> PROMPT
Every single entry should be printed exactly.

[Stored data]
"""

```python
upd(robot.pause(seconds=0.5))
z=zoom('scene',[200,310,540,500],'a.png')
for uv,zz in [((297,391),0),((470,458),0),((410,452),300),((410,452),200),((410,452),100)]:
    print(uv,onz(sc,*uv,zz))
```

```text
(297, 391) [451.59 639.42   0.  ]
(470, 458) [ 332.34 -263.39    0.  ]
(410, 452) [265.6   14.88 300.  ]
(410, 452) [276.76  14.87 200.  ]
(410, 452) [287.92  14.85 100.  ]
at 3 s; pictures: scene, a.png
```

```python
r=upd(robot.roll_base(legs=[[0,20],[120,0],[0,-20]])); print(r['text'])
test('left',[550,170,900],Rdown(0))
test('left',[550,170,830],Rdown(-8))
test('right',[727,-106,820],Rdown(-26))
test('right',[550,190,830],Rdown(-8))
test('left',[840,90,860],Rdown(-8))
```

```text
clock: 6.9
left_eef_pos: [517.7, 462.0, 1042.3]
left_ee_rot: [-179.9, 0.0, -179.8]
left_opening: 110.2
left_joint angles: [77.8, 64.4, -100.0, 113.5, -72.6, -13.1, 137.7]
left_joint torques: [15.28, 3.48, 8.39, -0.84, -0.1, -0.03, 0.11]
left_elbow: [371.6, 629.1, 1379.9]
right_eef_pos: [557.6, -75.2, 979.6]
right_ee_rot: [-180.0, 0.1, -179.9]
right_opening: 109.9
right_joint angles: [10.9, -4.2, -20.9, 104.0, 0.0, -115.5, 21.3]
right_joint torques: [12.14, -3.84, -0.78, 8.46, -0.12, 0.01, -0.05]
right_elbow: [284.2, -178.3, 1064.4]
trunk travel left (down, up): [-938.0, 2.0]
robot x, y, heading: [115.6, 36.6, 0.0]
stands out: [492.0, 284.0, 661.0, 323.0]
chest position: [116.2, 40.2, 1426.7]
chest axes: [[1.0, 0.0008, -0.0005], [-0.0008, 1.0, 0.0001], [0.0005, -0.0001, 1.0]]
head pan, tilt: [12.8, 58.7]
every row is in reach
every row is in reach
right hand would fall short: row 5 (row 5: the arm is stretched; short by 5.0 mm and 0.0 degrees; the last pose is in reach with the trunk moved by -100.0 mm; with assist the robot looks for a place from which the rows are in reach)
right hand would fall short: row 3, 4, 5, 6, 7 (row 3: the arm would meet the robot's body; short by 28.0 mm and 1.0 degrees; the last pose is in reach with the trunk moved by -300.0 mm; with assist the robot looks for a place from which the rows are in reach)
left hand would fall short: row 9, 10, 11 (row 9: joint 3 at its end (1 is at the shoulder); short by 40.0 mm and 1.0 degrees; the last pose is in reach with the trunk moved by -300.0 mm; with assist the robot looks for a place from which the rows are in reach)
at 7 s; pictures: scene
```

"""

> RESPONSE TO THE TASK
```python
upd(robot.pause(seconds=0.5))
z=zoom('scene',[200,310,540,500],'a.png')
for uv,zz in [((297,391),0),((470,458),0),((410,452),300),((410,452),200),((410,452),100)]:
    print(uv,onz(sc,*uv,zz))
```

```text
(297, 391) [451.59 639.42   0.  ]
(470, 458) [ 332.34 -263.39    0.  ]
(410, 452) [265.6   14.88 300.  ]
(410, 452) [276.76  14.87 200.  ]
(410, 452) [287.92  14.85 100.  ]
at 3 s; pictures: scene, a.png
```

```python
r=upd(robot.roll_base(legs=[[0,20],[120,0],[0,-20]])); print(r['text'])
test('left',[550,170,900],Rdown(0))
test('left',[550,170,830],Rdown(-8))
test('right',[727,-106,820],Rdown(-26))
test('right',[550,190,830],Rdown(-8))
test('left',[840,90,860],Rdown(-8))
```

```text
clock: 6.9
left_eef_pos: [517.7, 462.0, 1042.3]
left_ee_rot: [-179.9, 0.0, -179.8]
left_opening: 110.2
left_joint angles: [77.8, 64.4, -100.0, 113.5, -72.6, -13.1, 137.7]
left_joint torques: [15.28, 3.48, 8.39, -0.84, -0.1, -0.03, 0.11]
left_elbow: [371.6, 629.1, 1379.9]
right_eef_pos: [557.6, -75.2, 979.6]
right_ee_rot: [-180.0, 0.1, -179.9]
right_opening: 109.9
right_joint angles: [10.9, -4.2, -20.9, 104.0, 0.0, -115.5, 21.3]
right_joint torques: [12.14, -3.84, -0.78, 8.46, -0.12, 0.01, -0.05]
right_elbow: [284.2, -178.3, 1064.4]
trunk travel left (down, up): [-938.0, 2.0]
robot x, y, heading: [115.6, 36.6, 0.0]
stands out: [492.0, 284.0, 661.0, 323.0]
chest position: [116.2, 40.2, 1426.7]
chest axes: [[1.0, 0.0008, -0.0005], [-0.0008, 1.0, 0.0001], [0.0005, -0.0001, 1.0]]
head pan, tilt: [12.8, 58.7]
every row is in reach
every row is in reach
right hand would fall short: row 5 (row 5: the arm is stretched; short by 5.0 mm and 0.0 degrees; the last pose is in reach with the trunk moved by -100.0 mm; with assist the robot looks for a place from which the rows are in reach)
right hand would fall short: row 3, 4, 5, 6, 7 (row 3: the arm would meet the robot's body; short by 28.0 mm and 1.0 degrees; the last pose is in reach with the trunk moved by -300.0 mm; with assist the robot looks for a place from which the rows are in reach)
left hand would fall short: row 9, 10, 11 (row 9: joint 3 at its end (1 is at the shoulder); short by 40.0 mm and 1.0 degrees; the last pose is in reach with the trunk moved by -300.0 mm; with assist the robot looks for a place from which the rows are in reach)
at 7 s; pictures: scene
```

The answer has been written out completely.